The core function of an audit committee in a central bank remains similar to that of other sectors to oversee the integrity of internal control and the transparency of financial reporting. Depending on the governance structure specified in the law, the audit committee functions may be discharged by a body acting as a sub-committee of the governing board or as the body with direct responsibility for discharge of the functions. The audit committee is not involved in management or operational duties; its focus remains on the board's discharge of fiduciary obligations.

Several challenges arise in central banks' application of accounting standards which could distinguish their audit committees from those in other sectors. The trend towards harmonisation of central bank accounting under International Financial Reporting Standards (IFRS) facilitates comparability, transparency, and helps avoid that central banks 'cherrypick' their accounting treatment. It also increases the responsibilities of boards and audit committees in reviewing accounting policy and disclosures. Difficulties may arise from the central banks' not-for-profit focus, a move to an expanded use of fair-value accounting, and the best practice of only including realised gains in central bank transfers of profits to governments. While striving towards compliance with prevailing accounting standards, a central bank must ensure that financial reporting neither conflicts with its objectives and law, nor exposes its capital base. Disclosure requirements, in the area of liquidity support for commercial banks or the composition of foreign reserves portfolios for instance, may conflict with the bank's policy functions. IFRS requirements to report foreign currency revaluation gains and losses through the profit and loss account can generate significant volatility in the central bank's profit due to the specific structure of its balance sheet. These issues require care when preparing financial statements to ensure that the statements reflect reality, do not generate perverse incentives and still comply with the IFRS requirements. This may necessitate some education of stakeholders.

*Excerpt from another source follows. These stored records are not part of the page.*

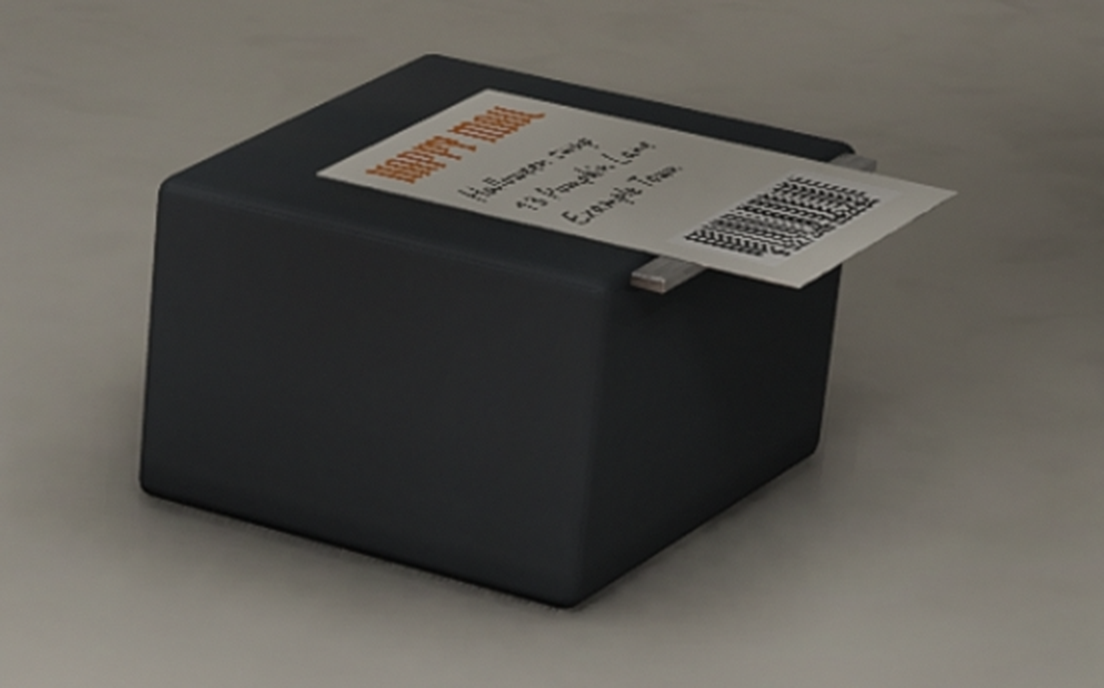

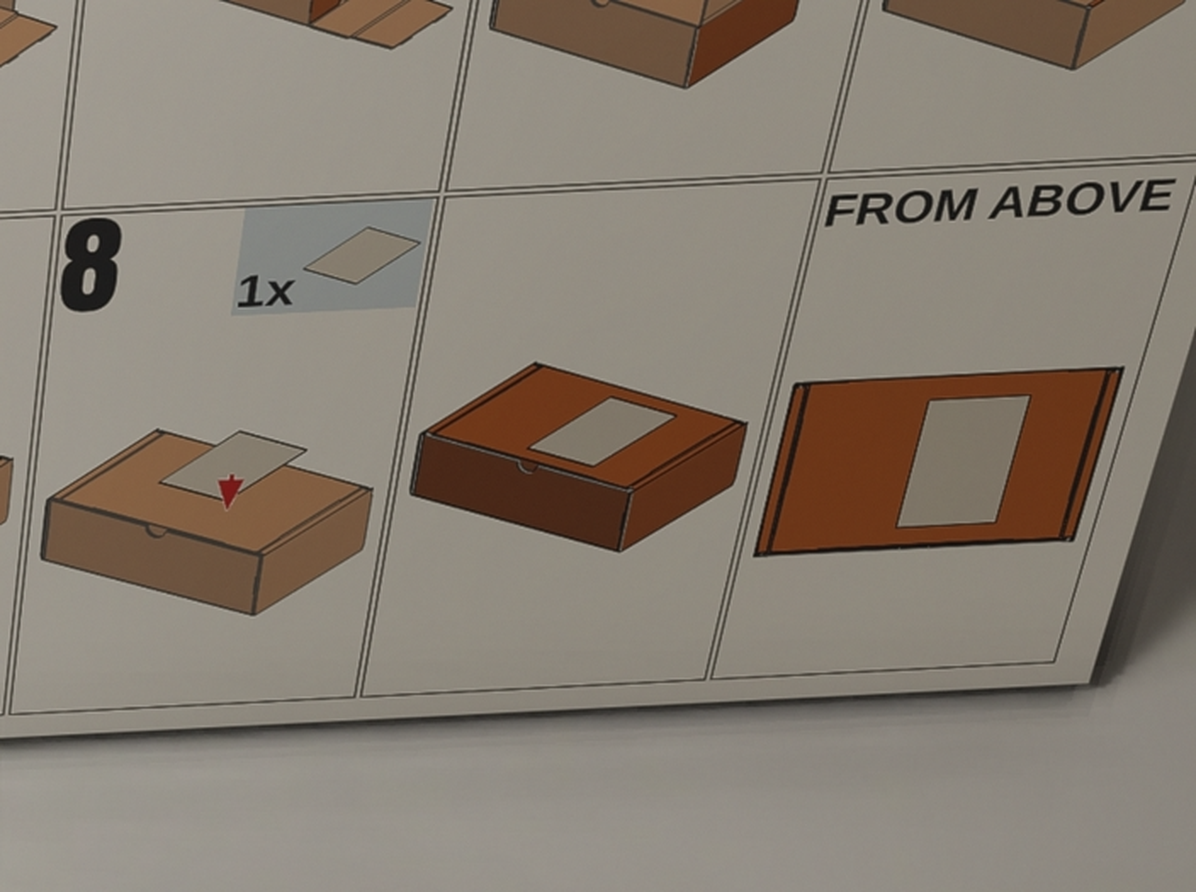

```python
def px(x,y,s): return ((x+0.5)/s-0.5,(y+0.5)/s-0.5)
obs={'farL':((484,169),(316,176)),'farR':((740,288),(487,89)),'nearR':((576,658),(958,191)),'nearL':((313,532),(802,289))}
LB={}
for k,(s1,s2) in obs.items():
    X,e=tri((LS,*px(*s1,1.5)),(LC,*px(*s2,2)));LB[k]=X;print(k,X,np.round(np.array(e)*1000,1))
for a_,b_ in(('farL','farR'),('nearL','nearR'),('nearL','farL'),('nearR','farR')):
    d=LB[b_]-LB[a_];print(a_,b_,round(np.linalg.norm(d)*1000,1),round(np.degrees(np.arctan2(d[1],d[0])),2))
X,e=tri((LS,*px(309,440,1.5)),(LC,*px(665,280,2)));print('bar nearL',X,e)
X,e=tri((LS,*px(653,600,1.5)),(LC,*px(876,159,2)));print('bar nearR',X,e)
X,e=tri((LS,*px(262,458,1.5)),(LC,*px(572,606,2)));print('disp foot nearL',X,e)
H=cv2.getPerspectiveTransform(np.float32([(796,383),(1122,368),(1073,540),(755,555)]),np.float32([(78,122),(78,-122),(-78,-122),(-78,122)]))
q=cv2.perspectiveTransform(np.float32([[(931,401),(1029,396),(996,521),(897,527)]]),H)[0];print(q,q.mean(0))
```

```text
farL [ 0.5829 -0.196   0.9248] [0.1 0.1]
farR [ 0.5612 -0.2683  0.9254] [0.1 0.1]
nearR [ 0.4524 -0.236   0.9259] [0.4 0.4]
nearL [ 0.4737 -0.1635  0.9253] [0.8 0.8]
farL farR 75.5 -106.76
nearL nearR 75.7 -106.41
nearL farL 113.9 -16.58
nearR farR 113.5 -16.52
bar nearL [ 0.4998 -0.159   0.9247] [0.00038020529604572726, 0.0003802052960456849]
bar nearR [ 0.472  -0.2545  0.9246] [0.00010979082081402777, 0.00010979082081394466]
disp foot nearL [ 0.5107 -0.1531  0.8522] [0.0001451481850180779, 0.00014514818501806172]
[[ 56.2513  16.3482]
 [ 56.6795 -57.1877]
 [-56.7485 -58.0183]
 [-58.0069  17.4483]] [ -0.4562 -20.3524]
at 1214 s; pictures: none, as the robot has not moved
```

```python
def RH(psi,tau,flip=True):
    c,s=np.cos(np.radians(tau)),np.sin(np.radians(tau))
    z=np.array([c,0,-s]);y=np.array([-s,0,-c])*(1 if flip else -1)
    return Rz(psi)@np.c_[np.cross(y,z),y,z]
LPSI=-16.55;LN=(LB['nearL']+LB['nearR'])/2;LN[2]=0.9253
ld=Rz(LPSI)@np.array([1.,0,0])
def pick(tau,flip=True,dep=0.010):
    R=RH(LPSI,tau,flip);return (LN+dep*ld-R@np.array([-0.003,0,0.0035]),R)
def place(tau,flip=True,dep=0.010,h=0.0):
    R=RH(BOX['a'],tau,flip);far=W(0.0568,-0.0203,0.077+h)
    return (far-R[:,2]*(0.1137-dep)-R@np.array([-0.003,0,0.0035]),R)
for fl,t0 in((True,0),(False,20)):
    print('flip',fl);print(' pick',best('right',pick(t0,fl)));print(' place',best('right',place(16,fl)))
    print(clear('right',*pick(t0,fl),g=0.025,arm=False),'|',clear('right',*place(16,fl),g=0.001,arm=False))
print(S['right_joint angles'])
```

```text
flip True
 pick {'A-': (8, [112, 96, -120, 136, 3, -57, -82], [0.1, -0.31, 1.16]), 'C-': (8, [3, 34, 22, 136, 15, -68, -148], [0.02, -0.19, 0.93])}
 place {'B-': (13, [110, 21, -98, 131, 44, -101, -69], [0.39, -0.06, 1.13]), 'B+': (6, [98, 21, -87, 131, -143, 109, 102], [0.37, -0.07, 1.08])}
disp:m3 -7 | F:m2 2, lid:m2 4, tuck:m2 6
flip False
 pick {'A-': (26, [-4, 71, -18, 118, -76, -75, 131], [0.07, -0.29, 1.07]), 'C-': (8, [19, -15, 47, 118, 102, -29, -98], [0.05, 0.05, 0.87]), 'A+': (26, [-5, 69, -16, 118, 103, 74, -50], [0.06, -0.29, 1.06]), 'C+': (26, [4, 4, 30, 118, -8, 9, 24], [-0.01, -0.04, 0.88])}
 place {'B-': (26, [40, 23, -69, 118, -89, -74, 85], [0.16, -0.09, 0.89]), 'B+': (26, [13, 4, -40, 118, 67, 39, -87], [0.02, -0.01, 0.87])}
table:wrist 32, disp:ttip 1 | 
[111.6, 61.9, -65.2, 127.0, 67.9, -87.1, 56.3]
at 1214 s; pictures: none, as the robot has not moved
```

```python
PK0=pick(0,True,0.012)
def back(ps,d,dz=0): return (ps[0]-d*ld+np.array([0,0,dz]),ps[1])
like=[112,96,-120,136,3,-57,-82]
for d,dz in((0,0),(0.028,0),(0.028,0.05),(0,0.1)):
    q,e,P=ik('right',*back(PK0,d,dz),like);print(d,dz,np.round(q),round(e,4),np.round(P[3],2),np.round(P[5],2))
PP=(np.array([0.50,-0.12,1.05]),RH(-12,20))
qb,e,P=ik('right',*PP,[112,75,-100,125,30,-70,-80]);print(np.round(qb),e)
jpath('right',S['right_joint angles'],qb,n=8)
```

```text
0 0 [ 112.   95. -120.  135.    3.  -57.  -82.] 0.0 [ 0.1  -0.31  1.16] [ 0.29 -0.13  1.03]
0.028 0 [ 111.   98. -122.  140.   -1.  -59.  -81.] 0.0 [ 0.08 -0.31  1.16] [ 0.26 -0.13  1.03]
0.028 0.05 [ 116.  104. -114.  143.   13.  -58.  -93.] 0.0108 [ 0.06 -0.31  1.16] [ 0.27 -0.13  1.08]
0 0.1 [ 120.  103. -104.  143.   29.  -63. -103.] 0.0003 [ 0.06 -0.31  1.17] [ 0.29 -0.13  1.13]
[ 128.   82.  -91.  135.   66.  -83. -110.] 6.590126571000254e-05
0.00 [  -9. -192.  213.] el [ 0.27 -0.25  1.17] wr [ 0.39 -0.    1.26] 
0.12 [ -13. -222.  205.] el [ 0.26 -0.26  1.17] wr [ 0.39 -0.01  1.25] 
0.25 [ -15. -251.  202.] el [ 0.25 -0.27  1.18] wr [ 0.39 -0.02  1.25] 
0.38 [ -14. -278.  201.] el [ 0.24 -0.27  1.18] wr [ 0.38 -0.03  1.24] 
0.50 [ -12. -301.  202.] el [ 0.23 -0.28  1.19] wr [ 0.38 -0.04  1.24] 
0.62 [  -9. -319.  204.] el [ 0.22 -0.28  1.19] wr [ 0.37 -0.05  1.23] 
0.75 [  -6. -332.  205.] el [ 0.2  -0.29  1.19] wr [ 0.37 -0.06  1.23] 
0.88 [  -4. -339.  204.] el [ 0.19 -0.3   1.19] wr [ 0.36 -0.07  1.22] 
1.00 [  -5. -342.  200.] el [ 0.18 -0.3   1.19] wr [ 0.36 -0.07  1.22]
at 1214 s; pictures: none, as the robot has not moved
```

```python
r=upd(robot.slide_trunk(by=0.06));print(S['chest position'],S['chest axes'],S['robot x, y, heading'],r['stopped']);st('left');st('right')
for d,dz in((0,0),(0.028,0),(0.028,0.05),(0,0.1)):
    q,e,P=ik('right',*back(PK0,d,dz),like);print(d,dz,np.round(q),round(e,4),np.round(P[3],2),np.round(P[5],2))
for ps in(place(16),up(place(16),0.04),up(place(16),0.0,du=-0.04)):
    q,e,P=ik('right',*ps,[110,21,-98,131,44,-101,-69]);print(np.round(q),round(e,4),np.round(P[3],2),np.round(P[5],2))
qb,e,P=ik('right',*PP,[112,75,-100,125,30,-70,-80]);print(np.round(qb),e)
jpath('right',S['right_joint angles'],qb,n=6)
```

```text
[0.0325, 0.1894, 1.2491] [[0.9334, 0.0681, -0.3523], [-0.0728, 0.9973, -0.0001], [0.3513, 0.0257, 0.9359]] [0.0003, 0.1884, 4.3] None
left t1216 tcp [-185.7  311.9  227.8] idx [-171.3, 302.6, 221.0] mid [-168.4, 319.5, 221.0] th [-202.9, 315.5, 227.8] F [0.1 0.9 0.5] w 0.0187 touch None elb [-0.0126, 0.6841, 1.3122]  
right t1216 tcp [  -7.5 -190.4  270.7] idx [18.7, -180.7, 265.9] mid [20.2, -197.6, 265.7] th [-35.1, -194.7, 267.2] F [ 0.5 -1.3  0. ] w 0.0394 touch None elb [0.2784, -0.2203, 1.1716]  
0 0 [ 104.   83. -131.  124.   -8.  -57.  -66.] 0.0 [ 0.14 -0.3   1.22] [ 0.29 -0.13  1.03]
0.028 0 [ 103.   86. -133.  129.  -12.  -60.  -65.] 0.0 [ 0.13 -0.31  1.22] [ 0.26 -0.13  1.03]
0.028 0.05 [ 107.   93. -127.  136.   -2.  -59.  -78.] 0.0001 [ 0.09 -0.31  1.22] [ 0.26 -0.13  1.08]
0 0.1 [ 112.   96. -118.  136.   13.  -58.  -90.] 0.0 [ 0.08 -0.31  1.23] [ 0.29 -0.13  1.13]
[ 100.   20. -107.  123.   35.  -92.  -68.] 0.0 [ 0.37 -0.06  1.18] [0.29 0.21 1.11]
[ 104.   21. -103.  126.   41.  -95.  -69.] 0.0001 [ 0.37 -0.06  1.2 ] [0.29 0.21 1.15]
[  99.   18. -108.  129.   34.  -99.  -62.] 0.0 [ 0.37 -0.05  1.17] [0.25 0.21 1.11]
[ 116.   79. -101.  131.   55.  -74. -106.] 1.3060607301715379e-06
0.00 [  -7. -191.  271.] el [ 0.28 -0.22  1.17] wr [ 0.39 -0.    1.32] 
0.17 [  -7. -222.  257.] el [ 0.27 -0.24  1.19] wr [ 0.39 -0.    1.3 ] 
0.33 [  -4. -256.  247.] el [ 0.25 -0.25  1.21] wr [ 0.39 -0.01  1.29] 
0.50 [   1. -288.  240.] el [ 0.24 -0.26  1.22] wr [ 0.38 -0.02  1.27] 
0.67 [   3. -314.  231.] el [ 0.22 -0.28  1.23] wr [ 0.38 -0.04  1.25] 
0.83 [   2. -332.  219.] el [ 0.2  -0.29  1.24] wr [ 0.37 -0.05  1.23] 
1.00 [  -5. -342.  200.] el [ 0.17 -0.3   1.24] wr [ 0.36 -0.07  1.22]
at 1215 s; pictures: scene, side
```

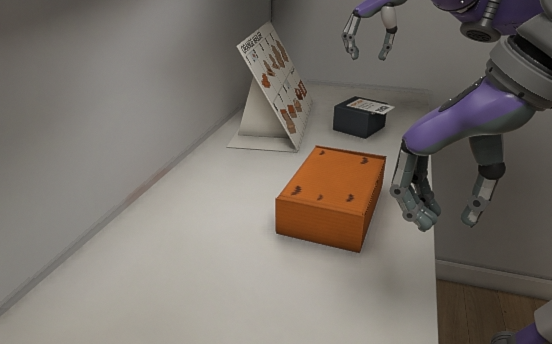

EMERGING CHALLENGES FOR CENTRAL BANKS: Supplementary disclosures beyond areas prescribed by the accounting framework may help boards better fulfill their fiduciary responsibilities. Both public-and private sector entities have found that the growing complexity of financial statements makes it difficult for readers with limited financial literacy to understand them. Central banks may draw on the experience of codes in the US, Canada, and the UK for such supplemental disclosures elaborated. For central banks to maximise the benefits of communicating with financial markets, better, rather than more, transparency is required. In financial reporting, this may entail providing further explanations to help interpret the central bank's balance sheet, since the absence of a profit maximization objective makes it more difficult to assess a central bank's performance. An independent audit committee may facilitate this process for central banks.

The diversity of stakeholders with an interest in central bank disclosures underscores the need for carefully crafting their communication strategy. Politicians, financial institutions, economists, and the public at large all form part of the central bank's audience, with varying interests in operational details and levels of financial literacy. Yet, the technical nature of modern financial statements requires their readers to be financially literate. Central banks may, therefore, base their disclosures on a non-technical summary of the balance sheet and profit and loss statements, written in a form that all readers can understand. If these disclosures are mandatory and have to be audited by the external auditor, the audit committee would either oversee these additional disclosures as part of its oversight of the external audit function, or include the preparation of disclosures within its own responsibilities.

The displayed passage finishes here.